Mit dem S300 liefert Dell einen vielseitigen Kurzdistanzbeamer für den Unterrichts- und Konferenzraum. In kleinen Räumen kann er schon aus einem Meter Distanz ein großes Bild von 2,20 Meter Diagonale erzeugen. Mit 2200 ANSI-Lumen verfügt er über eine große Helligkeit auch in hellen Umgebungen.

Die native WXGA-Auflösung mit 1.280 x 800 Bildpunkten sowie der hohe Kontrast von 2.400:1 sorgen für ein brillantes und beeindruckendes Bild. Mit seinem digitalen HDMI-Eingang und zahlreichen analogen Buchsen verbindet sich der S300 mit einer großen Zahl von Bildquellen, der eingebaute Lautsprecher sorgt mit 8 Watt für den Ton. Auch Multimedia kommt nicht zu kurz, die HD-ready Auflösung 720p wird skalierungsfrei projiziert. 3D-Projektion mit DLP Link ist ebenfalls möglich.

In unserem Test nehmen wir den Dell S300 unter die Lupe, um herauszufinden, mit welchen Leistungen der Projektor aufwarten kann.

Lieferumfang

Der S300 ist kompakt und handlich verpackt, dem gut 5 Kilogramm schweren Karton fehlt nur ein Tragegriff. Im Inneren finden wir obenauf einen kleinen Innenkarton mit dem Zubehör, darunter steckt der Projektor gut gesichert in einem Luftpolstereinsatz und einer dünnen Schaumfolie. Der Schutzdeckel für das Objektiv ist bereits aufgesteckt.

Der Zubehörkarton des Dell S300 enthält nur das Nötigste: je ein Kabel für Stromversorgung und VGA, die Fernbedienung mit zwei AAA-Batterien, eine vielsprachige Kurzanleitung und eine CD. Wie üblich fehlt das HDMI-Kabel, aber auch ein D-Sub-Komponenten-Adapter oder ein USB-Kabel sucht man vergeblich.

Die CD enthält lediglich das ausführliche Benutzerhandbuch in zahlreichen Sprachen als PDF- und HTML-Version. Bildschirmtreiber, Farbprofile oder Verwaltungsprogramme werden nicht mitgeliefert.

Gestaltung

Der Karton ist kompakt aber nicht klein, dasselbe gilt für den Projektor. Bei der angegebenen Tiefe von 247 Millimetern ist das Objektiv schon berücksichtigt, die tatsächliche Höhe bei voll eingedrehten Füßen beträgt allerdings 112 statt 99 Millimeter. Mit gut 3,0 Kilogramm Gewicht ist der S300 im Unternehmen handlich und bequem zu transportieren, ein federleichter Reisebegleiter ist er aber nicht. Eine Tragetasche wird auch nicht mitgeliefert.

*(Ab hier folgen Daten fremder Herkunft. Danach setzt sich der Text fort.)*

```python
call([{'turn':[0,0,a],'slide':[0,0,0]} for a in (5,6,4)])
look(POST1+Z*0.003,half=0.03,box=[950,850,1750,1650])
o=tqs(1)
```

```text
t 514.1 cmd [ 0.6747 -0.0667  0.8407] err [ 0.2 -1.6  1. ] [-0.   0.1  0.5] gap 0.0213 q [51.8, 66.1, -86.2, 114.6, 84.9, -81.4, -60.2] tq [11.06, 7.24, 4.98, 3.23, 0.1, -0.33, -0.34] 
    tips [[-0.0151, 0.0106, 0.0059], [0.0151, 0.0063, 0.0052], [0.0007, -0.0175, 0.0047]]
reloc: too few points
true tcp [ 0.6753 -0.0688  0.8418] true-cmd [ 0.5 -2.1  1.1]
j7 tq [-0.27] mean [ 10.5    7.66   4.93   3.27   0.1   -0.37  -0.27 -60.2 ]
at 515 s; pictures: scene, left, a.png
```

Schwarze Zweckmäßigkeit: der S300 von vorn.

Die Seitenflächen des durchgehend schwarzen Kunststoffgehäuses sind rundum gerippt, rechts und links wie auch vorne sind teilweise Belüftungsgitter darin versteckt. Die Frontansicht ist vor allem durch das große Objektiv mit viel gewölbtem Glas geprägt, wie man es an Kurzdistanzprojektoren häufig sieht. Auch der gut sitzende Schutzdeckel, der mit einem kurzen Band am Projektorboden fixiert ist, fällt entsprechend groß aus.

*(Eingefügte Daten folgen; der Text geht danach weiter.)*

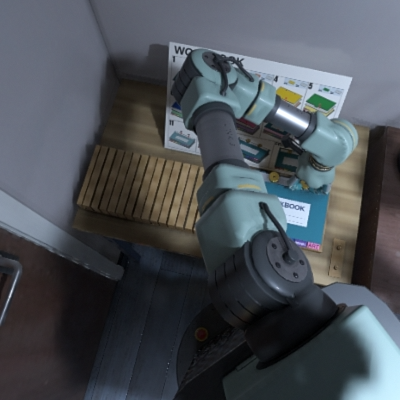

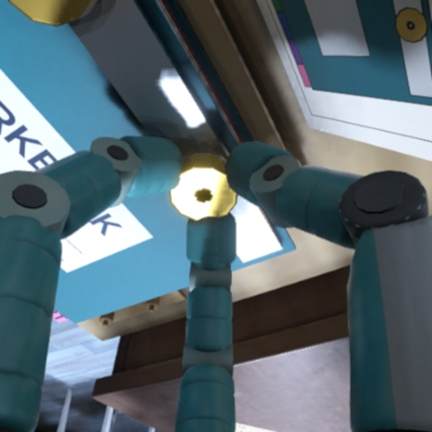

Auf der Rückseite liegt wie üblich das Anschlussfeld, ein kleiner Grill daneben deckt den Einbaulautsprecher ab. Von der Oberseite her sind das Tastenfeld und der Fokusring zugänglich.

Das Design beschränkt sich auf Zweckmäßigkeit im Businessbereich und verzichtet gänzlich auf Mode oder Eleganz. Der erste Qualitätseindruck ist gut und stabil.

Aufstellung

Für die Ausrichtung des Bildes sind vier Gewindefüße zuständig. Der Verstellbereich beträgt vorne 12 und hinten 4 Millimeter, damit kann das Bild auch sehr unebenen Untergründen komfortabel justiert werden. Alle Füße wirken trotz sehr dünner Gewindestangen sehr stabil, ein Endanschlag ist vorhanden.

Mit vier Gewindefüßen kann der S300 ausgerichtet werden.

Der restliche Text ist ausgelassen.